На заднем дворе приятно тихо, и Арсений рад хоть на пару секунд остыть наедине, закурив сигарету и сразу затянувшись. Он бросил давно, но временами возвращается к старой плохой привычке, чтобы дать себе несколько минут на воздухе. Дверь за спиной хлопает от сквозняка, оповещая о приходе — Арс чуть разворачивается, чтобы увидеть обеспокоенное лицо Юли и растерянное Серёжи.
— Арс, что за хуйня была? — не сдерживается он, вскидывая ладонь в сторону дома.
— Белый просто в который раз не забыл упомянуть, какая я блядь, — хмыкает Арсений, выдыхая дым. — Расслабься, — бормочет, затягиваясь сильнее.

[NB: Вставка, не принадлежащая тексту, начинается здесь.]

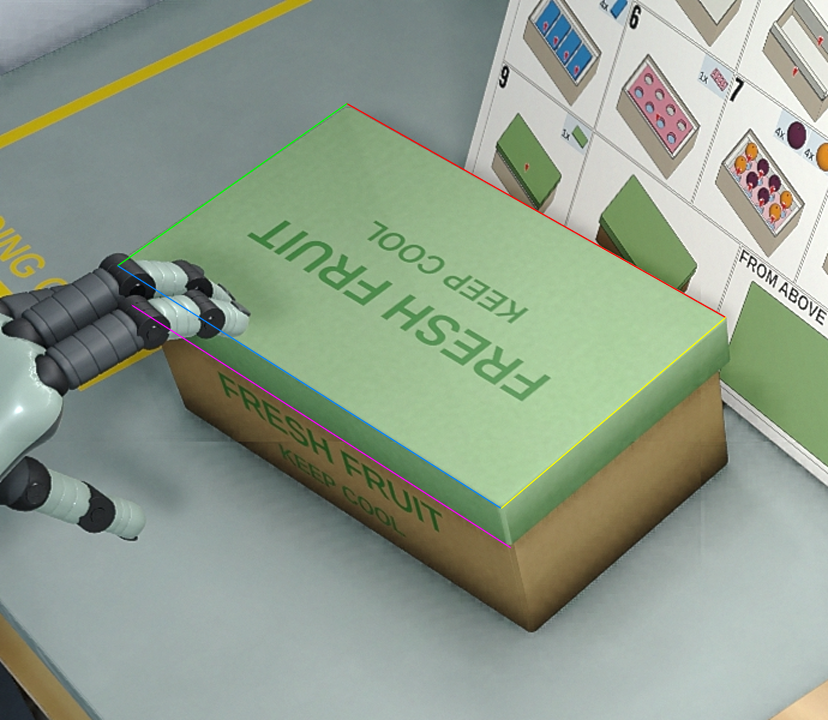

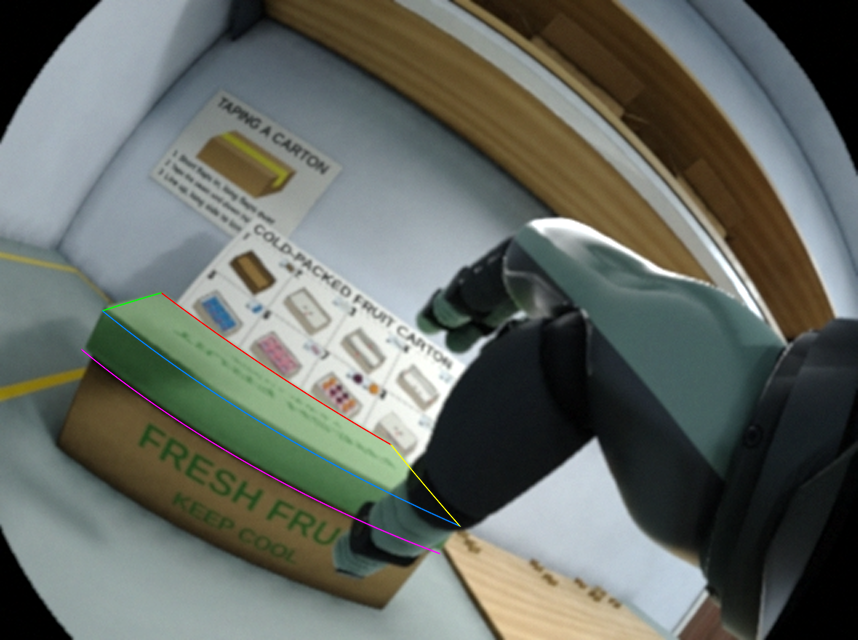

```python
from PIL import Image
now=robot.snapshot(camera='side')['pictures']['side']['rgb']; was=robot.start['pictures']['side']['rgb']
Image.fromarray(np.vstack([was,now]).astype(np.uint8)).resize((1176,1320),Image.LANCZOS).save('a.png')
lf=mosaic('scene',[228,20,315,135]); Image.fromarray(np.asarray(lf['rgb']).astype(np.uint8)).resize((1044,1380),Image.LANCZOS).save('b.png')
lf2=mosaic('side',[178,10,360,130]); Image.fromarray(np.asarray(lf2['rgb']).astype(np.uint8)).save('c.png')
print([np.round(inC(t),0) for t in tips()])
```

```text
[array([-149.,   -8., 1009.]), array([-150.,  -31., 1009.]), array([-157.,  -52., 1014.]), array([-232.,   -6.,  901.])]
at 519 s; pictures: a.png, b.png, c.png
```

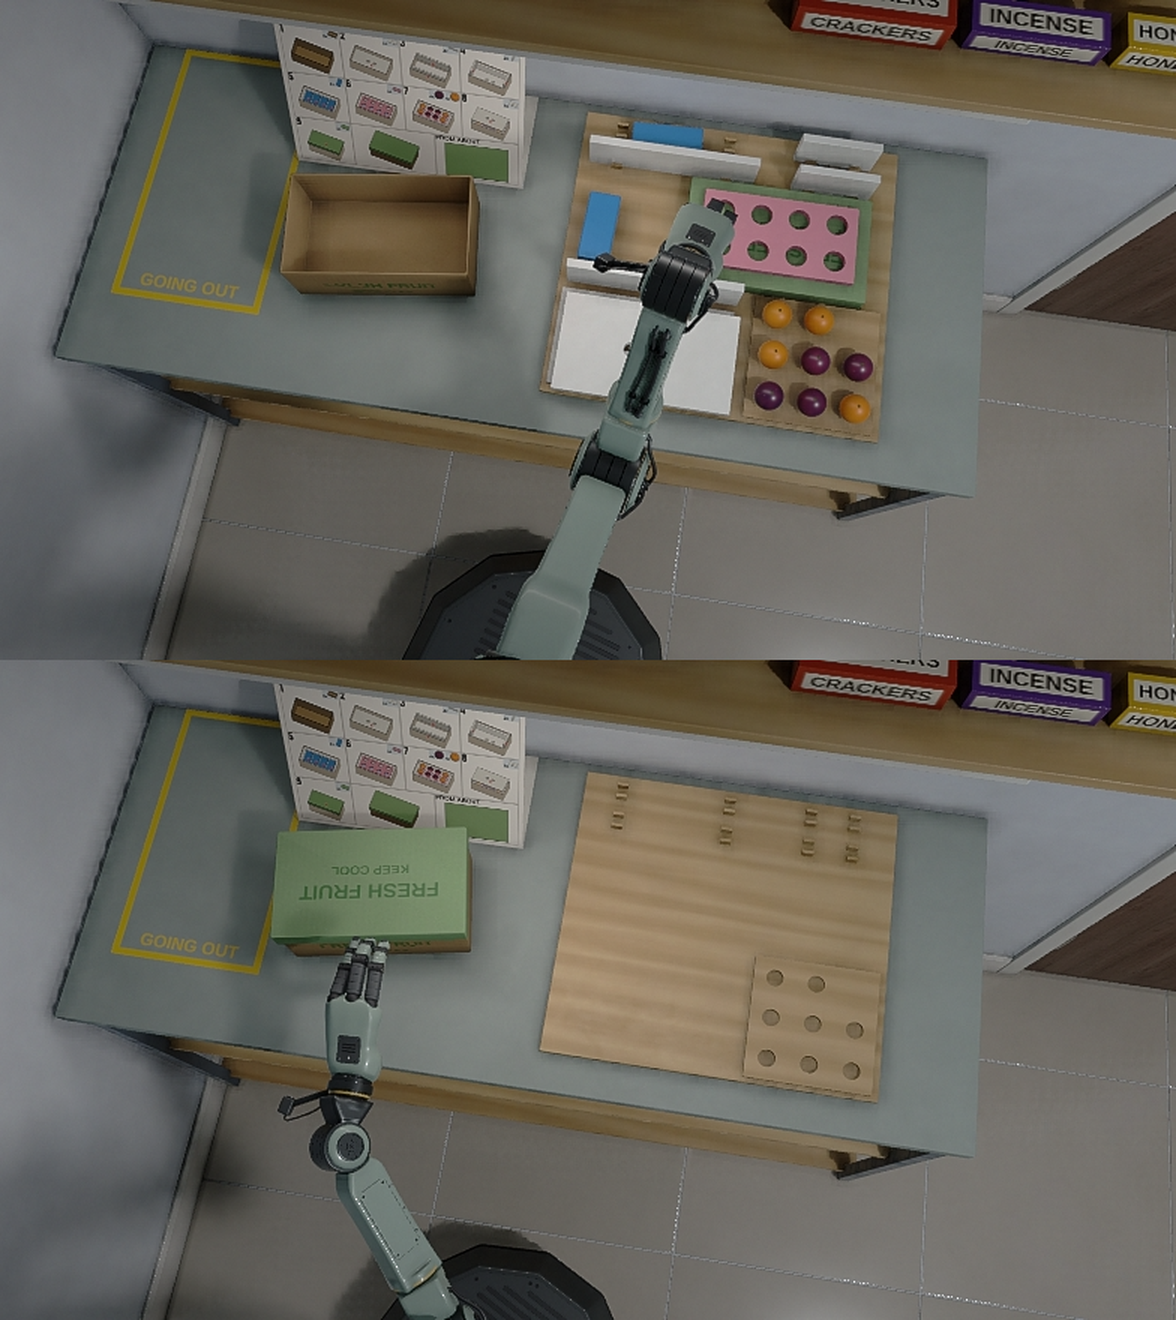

— Ты знаешь, что я не об этом, — конечно, не об этом — Антон вызывает вопросы, на которые, почему-то, должен отвечать Арсений. — Вы что, спали? — глупо спрашивает Серёжа, и Арс теряется между вариантом рассмеяться и разозлиться.
— Блять, да, — злость побеждает, вскипая в нём быстро. — Знаешь, его совсем не смутил мой член.

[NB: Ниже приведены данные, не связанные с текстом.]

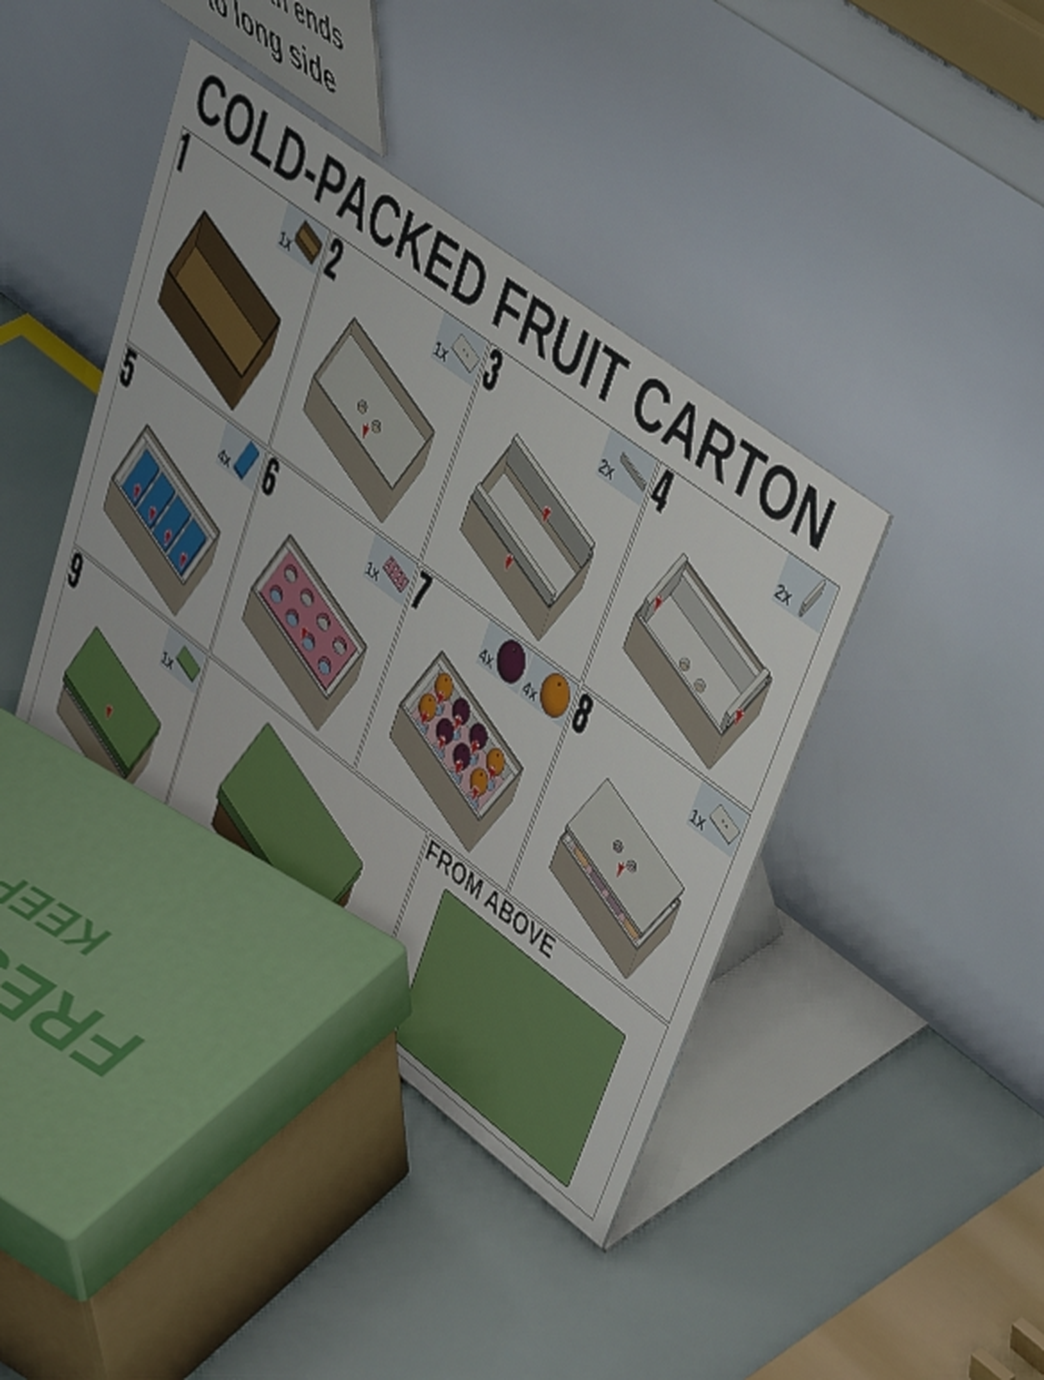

— Мальчики, — примирительно просит Юля, — давайте спокойно. Арсюш, скажи, пожалуйста, — он успокаивается быстро, ведь на Юлю сложно сердиться, — с того раза, когда я тебя предупреждала, что-то случилось? — Арсений бы расцеловал её сообразительную голову, но в этой ситуации «светлая голова» играет против него.
— В смысле, ты его предупреждала? — цепляется Серёжа за самое опасное. — Что между вами, Арс? — пытает он вопросами — убежать бы.
— Ничего между нами, хватит спрашивать, — окурок догорает, оставляя короткий хвост, и Арсений раздраженно выкидывает в ближайшую урну. — Ты в своих отношениях себе помоги, — срывается на почти-крик, оставляя слова неприятной пощечиной, и осекается, крепко зажмуриваясь. — Прости, Серёж… — пальцы тянутся к лицу, чтобы стереть усталость, но мышцы предупредительно сокращаются, напоминая о макияже — и усталость удваивается. — Прости, я не должен был приплетать тебя в это, и ты, Юля, прости, что услышала.
Арсений смотрит на двух людей, которые должны знать его лучше всех — на их лицах ни капли злости или разочарования, хотя он влез в что-то тонкое между ними, наступая словами на больное. Юля кивает первой, неловко улыбается и легко толкает Серёжу в плечо — тот хмурится, но кивает тоже.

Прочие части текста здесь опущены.